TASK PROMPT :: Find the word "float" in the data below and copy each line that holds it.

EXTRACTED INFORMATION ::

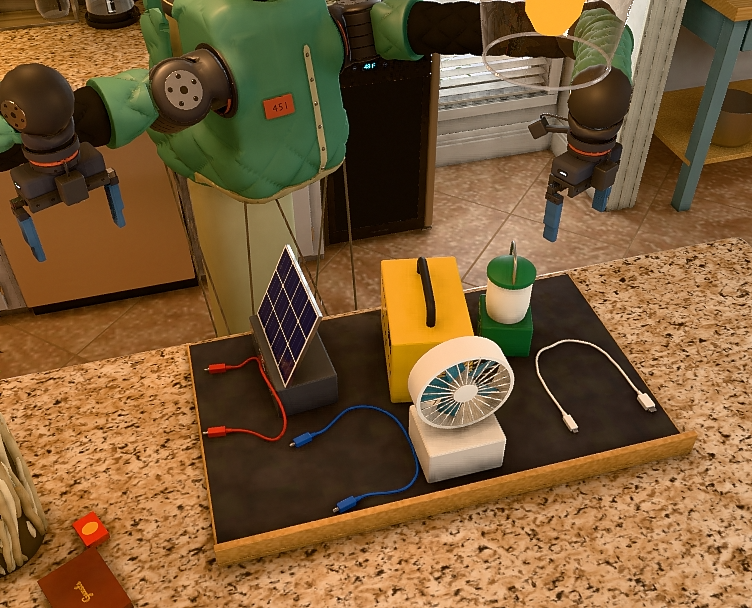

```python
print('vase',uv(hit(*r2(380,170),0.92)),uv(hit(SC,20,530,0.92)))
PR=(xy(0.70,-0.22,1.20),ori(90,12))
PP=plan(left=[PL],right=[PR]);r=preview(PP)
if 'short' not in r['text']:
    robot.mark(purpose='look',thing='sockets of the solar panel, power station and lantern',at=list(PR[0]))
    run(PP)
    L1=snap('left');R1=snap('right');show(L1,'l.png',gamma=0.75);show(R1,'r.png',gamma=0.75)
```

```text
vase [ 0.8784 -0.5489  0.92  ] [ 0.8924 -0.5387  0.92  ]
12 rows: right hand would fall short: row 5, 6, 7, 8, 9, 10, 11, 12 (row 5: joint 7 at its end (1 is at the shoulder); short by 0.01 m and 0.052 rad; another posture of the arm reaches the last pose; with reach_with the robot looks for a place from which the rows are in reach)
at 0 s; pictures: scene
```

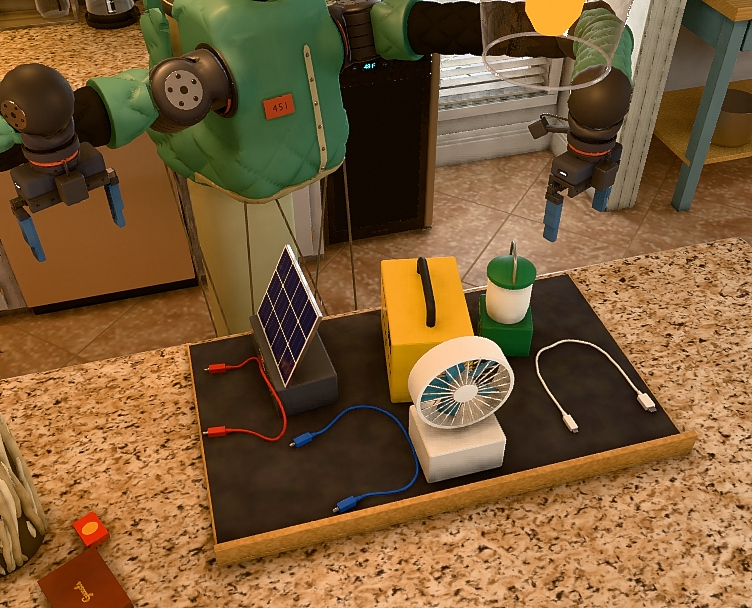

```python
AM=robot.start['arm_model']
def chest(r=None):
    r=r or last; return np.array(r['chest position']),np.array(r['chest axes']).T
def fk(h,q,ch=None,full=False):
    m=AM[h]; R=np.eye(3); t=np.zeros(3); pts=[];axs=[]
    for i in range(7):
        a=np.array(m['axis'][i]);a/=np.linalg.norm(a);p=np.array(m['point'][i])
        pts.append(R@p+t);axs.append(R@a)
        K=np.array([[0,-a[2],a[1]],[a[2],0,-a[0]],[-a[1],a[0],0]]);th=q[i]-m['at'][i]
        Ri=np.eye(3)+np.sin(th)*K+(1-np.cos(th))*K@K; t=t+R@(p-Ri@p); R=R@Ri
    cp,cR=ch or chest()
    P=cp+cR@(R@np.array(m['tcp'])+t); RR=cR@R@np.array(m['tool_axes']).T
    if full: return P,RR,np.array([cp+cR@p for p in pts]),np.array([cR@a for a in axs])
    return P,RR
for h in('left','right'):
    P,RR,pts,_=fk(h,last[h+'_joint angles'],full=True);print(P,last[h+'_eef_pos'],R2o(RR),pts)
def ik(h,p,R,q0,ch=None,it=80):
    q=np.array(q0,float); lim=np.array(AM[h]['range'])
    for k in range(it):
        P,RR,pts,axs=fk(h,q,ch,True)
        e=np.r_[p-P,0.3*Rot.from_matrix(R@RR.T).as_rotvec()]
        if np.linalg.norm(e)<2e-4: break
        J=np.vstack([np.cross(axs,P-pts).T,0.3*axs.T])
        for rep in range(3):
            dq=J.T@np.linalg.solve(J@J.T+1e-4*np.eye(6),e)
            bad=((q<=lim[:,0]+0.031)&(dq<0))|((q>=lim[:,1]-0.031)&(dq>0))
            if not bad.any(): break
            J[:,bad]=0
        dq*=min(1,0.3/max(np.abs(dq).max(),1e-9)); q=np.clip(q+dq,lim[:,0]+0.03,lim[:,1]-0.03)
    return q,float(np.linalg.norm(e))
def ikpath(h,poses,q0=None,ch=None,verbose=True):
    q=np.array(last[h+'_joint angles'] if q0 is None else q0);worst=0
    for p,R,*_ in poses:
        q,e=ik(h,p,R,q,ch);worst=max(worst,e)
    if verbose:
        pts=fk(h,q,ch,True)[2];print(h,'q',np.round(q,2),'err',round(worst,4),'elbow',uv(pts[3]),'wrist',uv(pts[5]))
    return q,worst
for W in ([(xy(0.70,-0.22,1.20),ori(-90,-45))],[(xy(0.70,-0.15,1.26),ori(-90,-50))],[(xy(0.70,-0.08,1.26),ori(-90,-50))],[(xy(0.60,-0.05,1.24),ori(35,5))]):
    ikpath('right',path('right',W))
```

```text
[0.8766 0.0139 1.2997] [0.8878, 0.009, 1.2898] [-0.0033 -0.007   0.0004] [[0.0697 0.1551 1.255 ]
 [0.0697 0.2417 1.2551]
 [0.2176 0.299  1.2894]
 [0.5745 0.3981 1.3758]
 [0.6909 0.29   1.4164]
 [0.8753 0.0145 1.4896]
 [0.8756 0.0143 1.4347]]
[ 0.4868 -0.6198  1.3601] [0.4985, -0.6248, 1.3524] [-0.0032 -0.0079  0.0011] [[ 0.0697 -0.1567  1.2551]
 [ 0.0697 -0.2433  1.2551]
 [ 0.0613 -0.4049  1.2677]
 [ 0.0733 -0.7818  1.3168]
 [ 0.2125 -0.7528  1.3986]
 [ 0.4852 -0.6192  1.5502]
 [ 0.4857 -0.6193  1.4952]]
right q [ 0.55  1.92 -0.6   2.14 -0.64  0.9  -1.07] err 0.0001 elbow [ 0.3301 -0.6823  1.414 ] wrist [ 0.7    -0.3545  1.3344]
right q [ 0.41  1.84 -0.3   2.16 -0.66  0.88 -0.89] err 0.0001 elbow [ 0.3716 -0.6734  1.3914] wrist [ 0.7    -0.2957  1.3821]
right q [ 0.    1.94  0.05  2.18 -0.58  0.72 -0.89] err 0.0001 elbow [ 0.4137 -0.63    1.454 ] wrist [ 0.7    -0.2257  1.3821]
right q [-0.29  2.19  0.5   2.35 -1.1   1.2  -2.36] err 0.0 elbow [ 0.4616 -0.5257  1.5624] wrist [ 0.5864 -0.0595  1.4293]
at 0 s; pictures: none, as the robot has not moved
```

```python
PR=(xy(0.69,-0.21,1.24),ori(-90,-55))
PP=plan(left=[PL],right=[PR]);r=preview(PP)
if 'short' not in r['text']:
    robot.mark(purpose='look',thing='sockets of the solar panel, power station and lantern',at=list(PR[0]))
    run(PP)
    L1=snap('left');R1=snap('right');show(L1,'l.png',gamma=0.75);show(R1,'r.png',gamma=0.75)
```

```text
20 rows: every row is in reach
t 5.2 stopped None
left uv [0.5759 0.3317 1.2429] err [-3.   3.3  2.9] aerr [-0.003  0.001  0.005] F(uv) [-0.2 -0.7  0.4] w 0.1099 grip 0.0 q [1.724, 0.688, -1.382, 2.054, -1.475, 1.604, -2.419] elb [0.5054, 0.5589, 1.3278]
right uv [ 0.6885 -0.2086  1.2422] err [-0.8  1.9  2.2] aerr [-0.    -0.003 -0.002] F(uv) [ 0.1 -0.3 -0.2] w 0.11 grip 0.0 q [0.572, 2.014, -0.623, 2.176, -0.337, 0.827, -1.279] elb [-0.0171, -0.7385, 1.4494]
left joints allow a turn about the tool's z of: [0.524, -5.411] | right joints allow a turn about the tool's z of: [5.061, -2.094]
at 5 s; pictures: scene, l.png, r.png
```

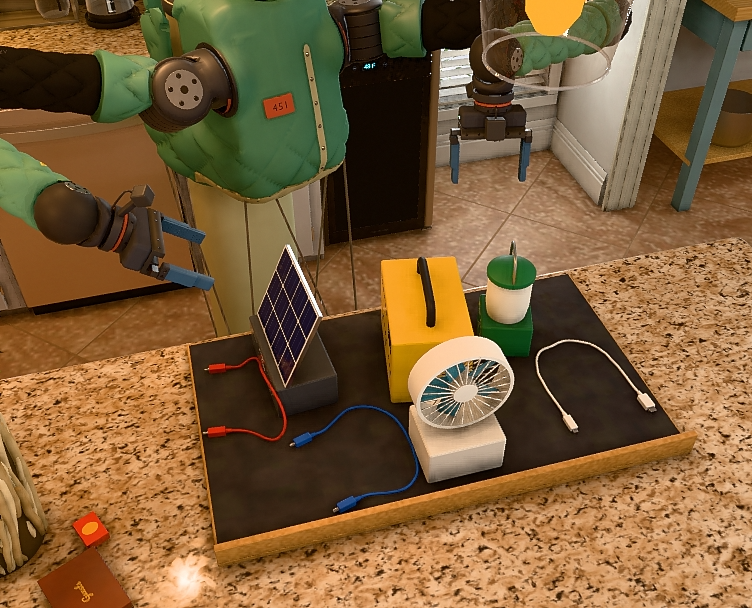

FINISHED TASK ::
    q=np.array(q0,float); lim=np.array(AM[h]['range'])
    return q,float(np.linalg.norm(e))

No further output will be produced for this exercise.